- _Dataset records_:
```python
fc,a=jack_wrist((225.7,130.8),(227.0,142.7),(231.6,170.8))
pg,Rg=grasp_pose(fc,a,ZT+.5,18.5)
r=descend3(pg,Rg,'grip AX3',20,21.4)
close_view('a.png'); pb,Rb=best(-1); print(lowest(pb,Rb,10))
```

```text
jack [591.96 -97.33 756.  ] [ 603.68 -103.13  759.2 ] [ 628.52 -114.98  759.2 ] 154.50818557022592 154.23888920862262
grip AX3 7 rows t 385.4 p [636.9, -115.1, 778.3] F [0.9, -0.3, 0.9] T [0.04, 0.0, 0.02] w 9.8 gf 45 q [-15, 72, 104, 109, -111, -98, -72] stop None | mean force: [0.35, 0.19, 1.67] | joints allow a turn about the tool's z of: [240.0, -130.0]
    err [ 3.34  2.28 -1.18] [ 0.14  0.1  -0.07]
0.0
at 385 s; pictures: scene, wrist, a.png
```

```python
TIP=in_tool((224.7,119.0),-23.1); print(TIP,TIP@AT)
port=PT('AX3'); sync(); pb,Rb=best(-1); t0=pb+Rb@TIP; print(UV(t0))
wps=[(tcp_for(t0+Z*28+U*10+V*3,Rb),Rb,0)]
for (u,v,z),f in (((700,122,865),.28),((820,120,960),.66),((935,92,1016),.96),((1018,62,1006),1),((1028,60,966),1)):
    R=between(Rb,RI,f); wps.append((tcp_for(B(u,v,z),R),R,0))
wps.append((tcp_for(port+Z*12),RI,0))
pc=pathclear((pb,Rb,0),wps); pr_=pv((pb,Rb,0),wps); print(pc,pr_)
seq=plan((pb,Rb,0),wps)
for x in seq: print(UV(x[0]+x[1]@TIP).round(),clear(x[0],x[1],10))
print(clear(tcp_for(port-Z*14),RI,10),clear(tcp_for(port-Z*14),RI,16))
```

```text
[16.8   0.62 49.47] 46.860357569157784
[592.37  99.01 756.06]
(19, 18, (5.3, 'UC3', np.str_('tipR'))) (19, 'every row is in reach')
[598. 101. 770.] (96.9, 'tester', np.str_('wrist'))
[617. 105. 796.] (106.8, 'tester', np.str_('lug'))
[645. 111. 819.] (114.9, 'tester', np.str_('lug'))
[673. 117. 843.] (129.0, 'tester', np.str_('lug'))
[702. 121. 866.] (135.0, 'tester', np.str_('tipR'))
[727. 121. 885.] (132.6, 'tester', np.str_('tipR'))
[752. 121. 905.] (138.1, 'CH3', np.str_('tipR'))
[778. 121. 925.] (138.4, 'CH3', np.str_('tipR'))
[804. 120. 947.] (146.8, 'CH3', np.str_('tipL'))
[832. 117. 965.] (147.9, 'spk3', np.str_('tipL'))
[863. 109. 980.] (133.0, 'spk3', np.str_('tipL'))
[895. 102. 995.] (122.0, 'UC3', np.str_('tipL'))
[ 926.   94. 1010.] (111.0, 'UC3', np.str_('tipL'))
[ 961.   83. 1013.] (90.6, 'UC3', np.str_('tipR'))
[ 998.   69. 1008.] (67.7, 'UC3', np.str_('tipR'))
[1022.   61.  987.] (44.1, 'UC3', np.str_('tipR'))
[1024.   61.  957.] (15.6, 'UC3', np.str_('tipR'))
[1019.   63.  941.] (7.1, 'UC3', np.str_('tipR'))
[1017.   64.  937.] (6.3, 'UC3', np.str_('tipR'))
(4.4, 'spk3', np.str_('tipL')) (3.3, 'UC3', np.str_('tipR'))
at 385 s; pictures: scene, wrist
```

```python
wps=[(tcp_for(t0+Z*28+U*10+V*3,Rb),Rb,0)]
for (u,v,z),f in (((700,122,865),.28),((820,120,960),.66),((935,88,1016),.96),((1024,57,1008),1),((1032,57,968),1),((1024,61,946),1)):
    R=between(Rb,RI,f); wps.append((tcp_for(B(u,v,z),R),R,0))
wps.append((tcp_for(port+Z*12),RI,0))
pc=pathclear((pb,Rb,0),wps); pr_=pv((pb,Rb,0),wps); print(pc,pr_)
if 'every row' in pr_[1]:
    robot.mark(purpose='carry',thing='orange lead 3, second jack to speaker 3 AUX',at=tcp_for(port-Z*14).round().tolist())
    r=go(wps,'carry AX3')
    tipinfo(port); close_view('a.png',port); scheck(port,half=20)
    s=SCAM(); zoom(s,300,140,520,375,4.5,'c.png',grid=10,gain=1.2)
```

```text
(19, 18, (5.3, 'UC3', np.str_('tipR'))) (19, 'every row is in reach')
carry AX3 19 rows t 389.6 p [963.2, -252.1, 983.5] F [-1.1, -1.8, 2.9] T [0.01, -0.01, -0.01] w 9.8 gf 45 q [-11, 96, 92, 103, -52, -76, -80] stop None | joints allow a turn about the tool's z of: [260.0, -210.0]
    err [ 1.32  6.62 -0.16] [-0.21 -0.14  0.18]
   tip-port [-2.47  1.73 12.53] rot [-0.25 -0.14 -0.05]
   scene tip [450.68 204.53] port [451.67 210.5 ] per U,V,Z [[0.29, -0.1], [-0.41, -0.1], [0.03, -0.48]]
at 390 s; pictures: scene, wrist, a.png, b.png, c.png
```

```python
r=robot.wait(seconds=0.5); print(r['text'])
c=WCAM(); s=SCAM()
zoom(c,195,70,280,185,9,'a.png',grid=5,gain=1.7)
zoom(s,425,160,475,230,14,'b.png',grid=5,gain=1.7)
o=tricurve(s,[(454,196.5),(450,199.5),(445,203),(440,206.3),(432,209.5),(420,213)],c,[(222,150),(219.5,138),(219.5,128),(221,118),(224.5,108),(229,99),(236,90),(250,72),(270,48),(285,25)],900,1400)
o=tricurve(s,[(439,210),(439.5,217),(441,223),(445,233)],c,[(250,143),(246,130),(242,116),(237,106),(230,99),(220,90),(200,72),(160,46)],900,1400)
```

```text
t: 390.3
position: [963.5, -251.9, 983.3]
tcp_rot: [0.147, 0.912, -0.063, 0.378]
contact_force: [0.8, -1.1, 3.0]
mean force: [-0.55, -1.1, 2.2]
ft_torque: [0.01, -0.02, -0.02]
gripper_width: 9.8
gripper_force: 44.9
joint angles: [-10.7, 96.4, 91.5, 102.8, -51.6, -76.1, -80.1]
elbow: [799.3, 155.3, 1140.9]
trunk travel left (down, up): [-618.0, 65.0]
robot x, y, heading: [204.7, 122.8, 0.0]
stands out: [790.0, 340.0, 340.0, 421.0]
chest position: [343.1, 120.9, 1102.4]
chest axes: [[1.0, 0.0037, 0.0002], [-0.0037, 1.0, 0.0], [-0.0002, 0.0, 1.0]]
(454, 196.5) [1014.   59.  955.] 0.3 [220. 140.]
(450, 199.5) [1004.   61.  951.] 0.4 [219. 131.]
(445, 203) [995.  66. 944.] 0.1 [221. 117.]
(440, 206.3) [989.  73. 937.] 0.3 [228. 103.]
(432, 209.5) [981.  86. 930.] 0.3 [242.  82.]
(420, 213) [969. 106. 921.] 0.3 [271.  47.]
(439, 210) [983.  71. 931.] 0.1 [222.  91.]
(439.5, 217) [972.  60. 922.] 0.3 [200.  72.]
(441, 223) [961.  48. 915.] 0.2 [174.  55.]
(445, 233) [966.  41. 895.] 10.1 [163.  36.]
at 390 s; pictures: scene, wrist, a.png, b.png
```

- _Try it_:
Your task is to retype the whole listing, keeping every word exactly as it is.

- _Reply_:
```python
fc,a=jack_wrist((225.7,130.8),(227.0,142.7),(231.6,170.8))
pg,Rg=grasp_pose(fc,a,ZT+.5,18.5)
r=descend3(pg,Rg,'grip AX3',20,21.4)
close_view('a.png'); pb,Rb=best(-1); print(lowest(pb,Rb,10))
```

```text
jack [591.96 -97.33 756.  ] [ 603.68 -103.13  759.2 ] [ 628.52 -114.98  759.2 ] 154.50818557022592 154.23888920862262
grip AX3 7 rows t 385.4 p [636.9, -115.1, 778.3] F [0.9, -0.3, 0.9] T [0.04, 0.0, 0.02] w 9.8 gf 45 q [-15, 72, 104, 109, -111, -98, -72] stop None | mean force: [0.35, 0.19, 1.67] | joints allow a turn about the tool's z of: [240.0, -130.0]
    err [ 3.34  2.28 -1.18] [ 0.14  0.1  -0.07]
0.0
at 385 s; pictures: scene, wrist, a.png
```

```python
TIP=in_tool((224.7,119.0),-23.1); print(TIP,TIP@AT)
port=PT('AX3'); sync(); pb,Rb=best(-1); t0=pb+Rb@TIP; print(UV(t0))
wps=[(tcp_for(t0+Z*28+U*10+V*3,Rb),Rb,0)]
for (u,v,z),f in (((700,122,865),.28),((820,120,960),.66),((935,92,1016),.96),((1018,62,1006),1),((1028,60,966),1)):
    R=between(Rb,RI,f); wps.append((tcp_for(B(u,v,z),R),R,0))
wps.append((tcp_for(port+Z*12),RI,0))
pc=pathclear((pb,Rb,0),wps); pr_=pv((pb,Rb,0),wps); print(pc,pr_)
seq=plan((pb,Rb,0),wps)
for x in seq: print(UV(x[0]+x[1]@TIP).round(),clear(x[0],x[1],10))
print(clear(tcp_for(port-Z*14),RI,10),clear(tcp_for(port-Z*14),RI,16))
```

```text
[16.8   0.62 49.47] 46.860357569157784
[592.37  99.01 756.06]
(19, 18, (5.3, 'UC3', np.str_('tipR'))) (19, 'every row is in reach')
[598. 101. 770.] (96.9, 'tester', np.str_('wrist'))
[617. 105. 796.] (106.8, 'tester', np.str_('lug'))
[645. 111. 819.] (114.9, 'tester', np.str_('lug'))
[673. 117. 843.] (129.0, 'tester', np.str_('lug'))
[702. 121. 866.] (135.0, 'tester', np.str_('tipR'))
[727. 121. 885.] (132.6, 'tester', np.str_('tipR'))
[752. 121. 905.] (138.1, 'CH3', np.str_('tipR'))
[778. 121. 925.] (138.4, 'CH3', np.str_('tipR'))
[804. 120. 947.] (146.8, 'CH3', np.str_('tipL'))
[832. 117. 965.] (147.9, 'spk3', np.str_('tipL'))
[863. 109. 980.] (133.0, 'spk3', np.str_('tipL'))
[895. 102. 995.] (122.0, 'UC3', np.str_('tipL'))
[ 926.   94. 1010.] (111.0, 'UC3', np.str_('tipL'))
[ 961.   83. 1013.] (90.6, 'UC3', np.str_('tipR'))
[ 998.   69. 1008.] (67.7, 'UC3', np.str_('tipR'))
[1022.   61.  987.] (44.1, 'UC3', np.str_('tipR'))
[1024.   61.  957.] (15.6, 'UC3', np.str_('tipR'))
[1019.   63.  941.] (7.1, 'UC3', np.str_('tipR'))
[1017.   64.  937.] (6.3, 'UC3', np.str_('tipR'))
(4.4, 'spk3', np.str_('tipL')) (3.3, 'UC3', np.str_('tipR'))
at 385 s; pictures: scene, wrist
```

```python
wps=[(tcp_for(t0+Z*28+U*10+V*3,Rb),Rb,0)]
for (u,v,z),f in (((700,122,865),.28),((820,120,960),.66),((935,88,1016),.96),((1024,57,1008),1),((1032,57,968),1),((1024,61,946),1)):
    R=between(Rb,RI,f); wps.append((tcp_for(B(u,v,z),R),R,0))
wps.append((tcp_for(port+Z*12),RI,0))
pc=pathclear((pb,Rb,0),wps); pr_=pv((pb,Rb,0),wps); print(pc,pr_)
if 'every row' in pr_[1]:
    robot.mark(purpose='carry',thing='orange lead 3, second jack to speaker 3 AUX',at=tcp_for(port-Z*14).round().tolist())
    r=go(wps,'carry AX3')
    tipinfo(port); close_view('a.png',port); scheck(port,half=20)
    s=SCAM(); zoom(s,300,140,520,375,4.5,'c.png',grid=10,gain=1.2)
```

```text
(19, 18, (5.3, 'UC3', np.str_('tipR'))) (19, 'every row is in reach')
carry AX3 19 rows t 389.6 p [963.2, -252.1, 983.5] F [-1.1, -1.8, 2.9] T [0.01, -0.01, -0.01] w 9.8 gf 45 q [-11, 96, 92, 103, -52, -76, -80] stop None | joints allow a turn about the tool's z of: [260.0, -210.0]
    err [ 1.32  6.62 -0.16] [-0.21 -0.14  0.18]
   tip-port [-2.47  1.73 12.53] rot [-0.25 -0.14 -0.05]
   scene tip [450.68 204.53] port [451.67 210.5 ] per U,V,Z [[0.29, -0.1], [-0.41, -0.1], [0.03, -0.48]]
at 390 s; pictures: scene, wrist, a.png, b.png, c.png
```

```python
r=robot.wait(seconds=0.5); print(r['text'])
c=WCAM(); s=SCAM()
zoom(c,195,70,280,185,9,'a.png',grid=5,gain=1.7)
zoom(s,425,160,475,230,14,'b.png',grid=5,gain=1.7)
o=tricurve(s,[(454,196.5),(450,199.5),(445,203),(440,206.3),(432,209.5),(420,213)],c,[(222,150),(219.5,138),(219.5,128),(221,118),(224.5,108),(229,99),(236,90),(250,72),(270,48),(285,25)],900,1400)
o=tricurve(s,[(439,210),(439.5,217),(441,223),(445,233)],c,[(250,143),(246,130),(242,116),(237,106),(230,99),(220,90),(200,72),(160,46)],900,1400)
```

```text
t: 390.3
position: [963.5, -251.9, 983.3]
tcp_rot: [0.147, 0.912, -0.063, 0.378]
contact_force: [0.8, -1.1, 3.0]
mean force: [-0.55, -1.1, 2.2]
ft_torque: [0.01, -0.02, -0.02]
gripper_width: 9.8
gripper_force: 44.9
joint angles: [-10.7, 96.4, 91.5, 102.8, -51.6, -76.1, -80.1]
elbow: [799.3, 155.3, 1140.9]
trunk travel left (down, up): [-618.0, 65.0]
robot x, y, heading: [204.7, 122.8, 0.0]
stands out: [790.0, 340.0, 340.0, 421.0]
chest position: [343.1, 120.9, 1102.4]
chest axes: [[1.0, 0.0037, 0.0002], [-0.0037, 1.0, 0.0], [-0.0002, 0.0, 1.0]]
(454, 196.5) [1014.   59.  955.] 0.3 [220. 140.]
(450, 199.5) [1004.   61.  951.] 0.4 [219. 131.]
(445, 203) [995.  66. 944.] 0.1 [221. 117.]
(440, 206.3) [989.  73. 937.] 0.3 [228. 103.]
(432, 209.5) [981.  86. 930.] 0.3 [242.  82.]
(420, 213) [969. 106. 921.] 0.3 [271.  47.]
(439, 210) [983.  71. 931.] 0.1 [222.  91.]
(439.5, 217) [972.  60. 922.] 0.3 [200.  72.]
(441, 223) [961.  48. 915.] 0.2 [174.  55.]
(445, 233) [966.  41. 895.] 10.1 [163.  36.]
at 390 s; pictures: scene, wrist, a.png, b.png
```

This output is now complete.